Но пока они оба не ведают о своей грядущей славе, носятся на взмокших конях среди зарослей тугаев и камыша по берегам Сыр-Дарьи, хвастают друг перед другом убитой дичью, а вечерами, вытянувшись на ковре у костра, смотрят, засыпая, на звездное небо и ведут тихие, задушевные беседы обо всем на свете. У правителя не было тайн от своего юного друга. Даже о щекотливых интригах гарема он мог спокойно советоваться с ним.

Постепенно Али-Кушчи стал словно ожившей тенью Улугбека. Он сидел позади него и слушал ученые споры. Вместе с правителем он обсуждал планы новых построек, которыми тот мечтал украсить Самарканд— «Лик Земли».





На Регистане, напротив медресе, воздвигли хана-ку для бродячих дервишей. Улугбек сделал и еще одну уступку духовным наставникам. Он приказал изготовить из серого мрамора громадную подставку для книги корана в соборную мечеть Тимура. Пюпитр этот сохранился до наших дней. Теперь он стоит во дворе полуразрушенной мечети. Если коран, который чтецы клали на него, соответствовал таким размерам, то это, пожалуй, была самая большая рукописная книга в мдре. Но, к сожалению, она куда-то бесслед-но исчезла еще в прошлом веке, остались лишь предания о ней.

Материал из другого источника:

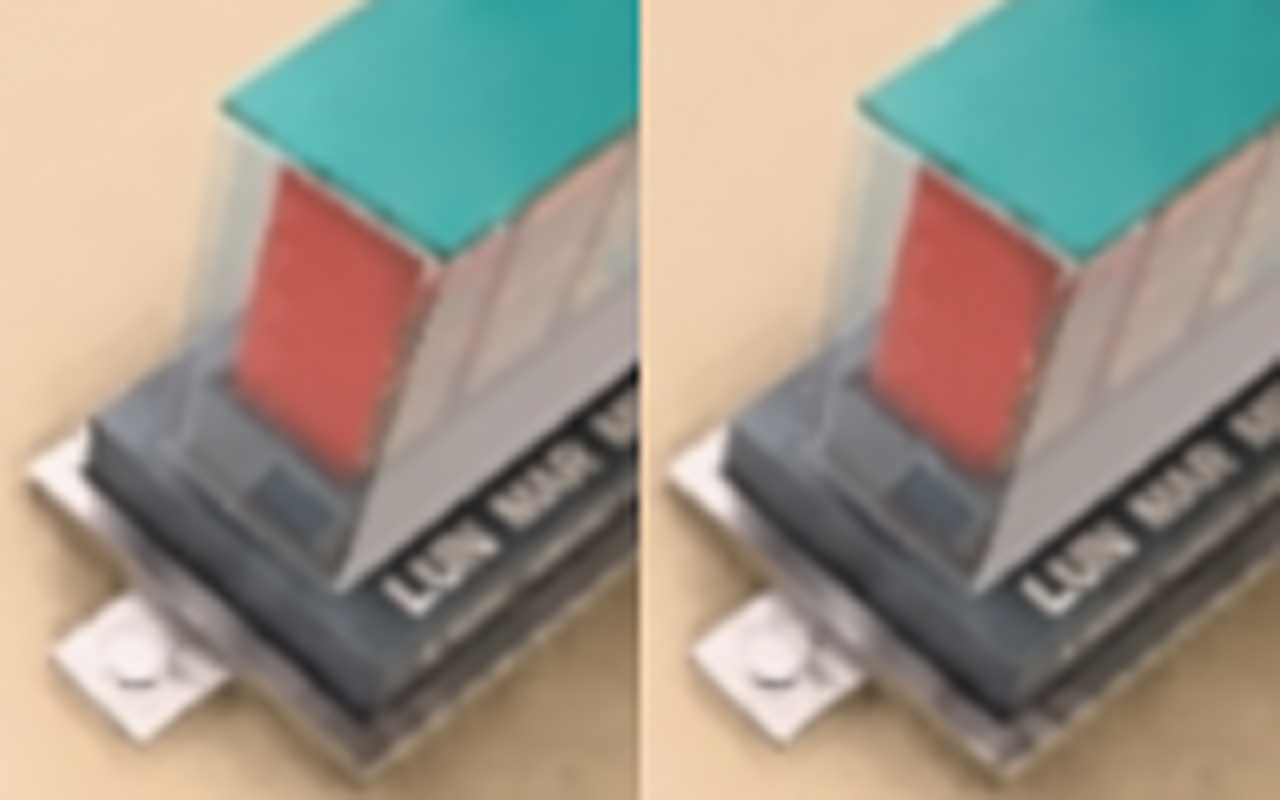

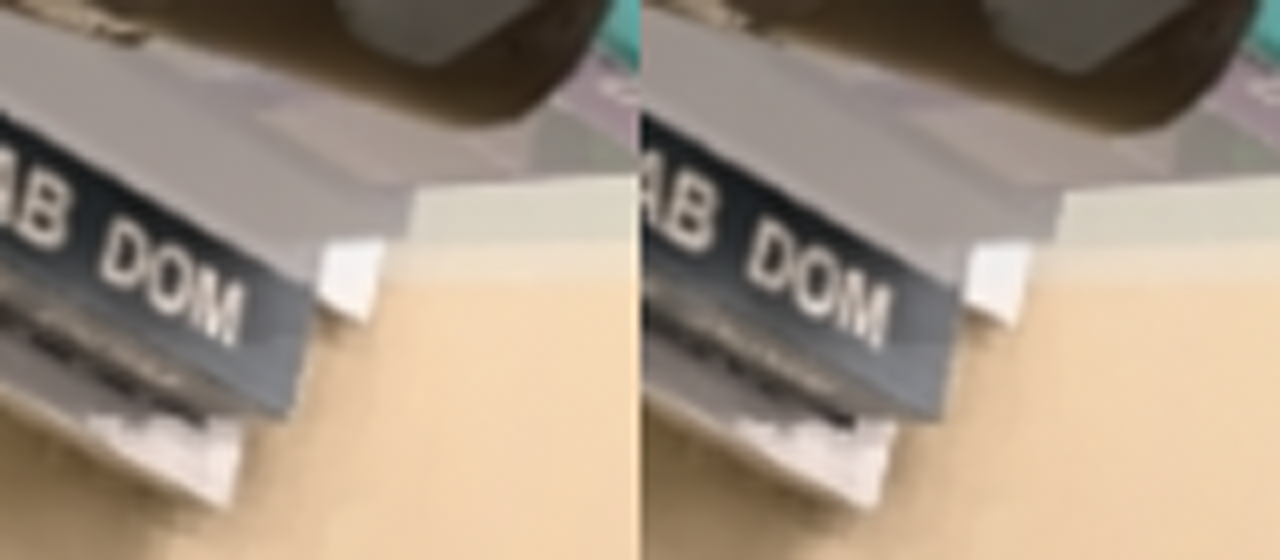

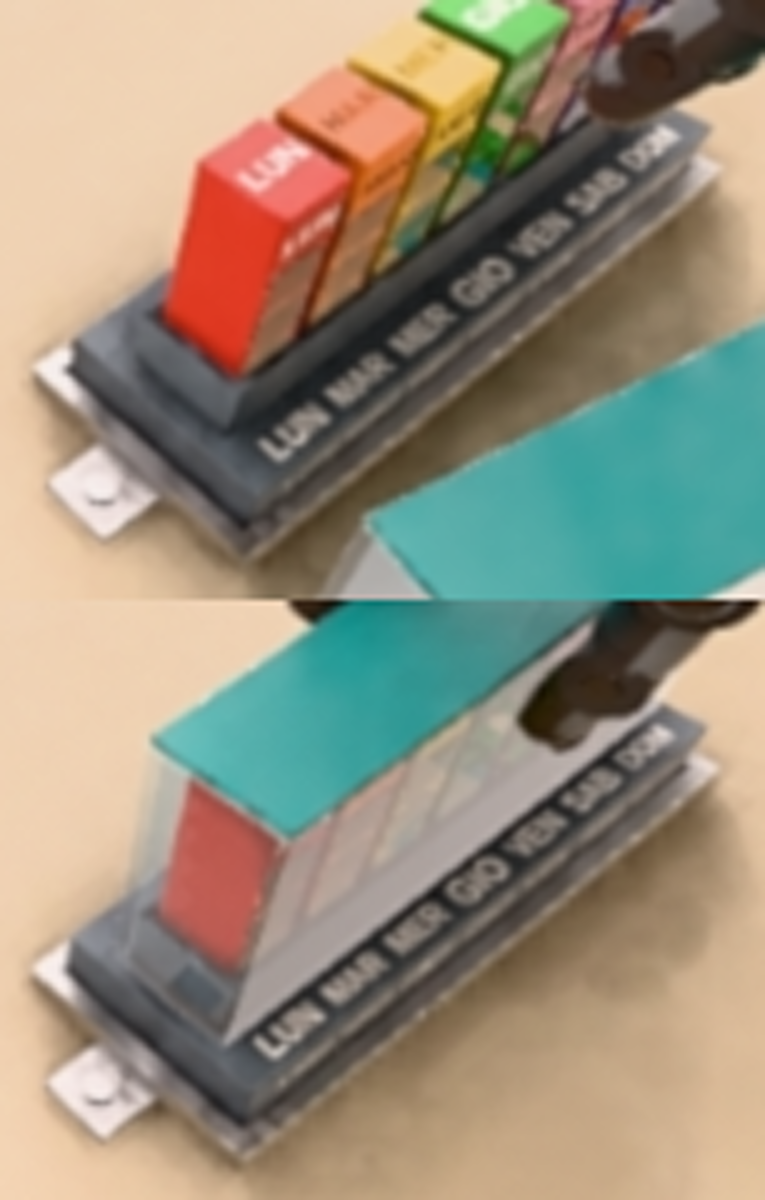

Неподалеку от Регистана было выстроено громадное здание городских бань. Их прозвали в народе «банями Мирзы». Весь пол в них и стенки бассейнов были выложены цветными камнями. Но никаких следов здания теперь не сохранилось.

Улугбек словно чувствовал, что все его постройки окажутся недолговечными. Перед глазами у него был наглядный пример — соборная мечеть Тимура, о которой шумели придворные льстецы:

— Купол был бы единственным, если бы небо не было его повторением, и единственной была бы арка, если бы Млечный Путь не оказался ей парой.

Прошло совсем немного времени, а мечеть уже начинала потихоньку разрушаться.

Смерть Тимура и последующие смуты не позволили как следует завершить все работы. Кое-где стены наскоро замазали штукатуркой, покрыли расписными плитками, но все это было непрочным. Нередко, когда в мечеть набивалось особенно много людей, с потолка на молящихся падали кирпичи.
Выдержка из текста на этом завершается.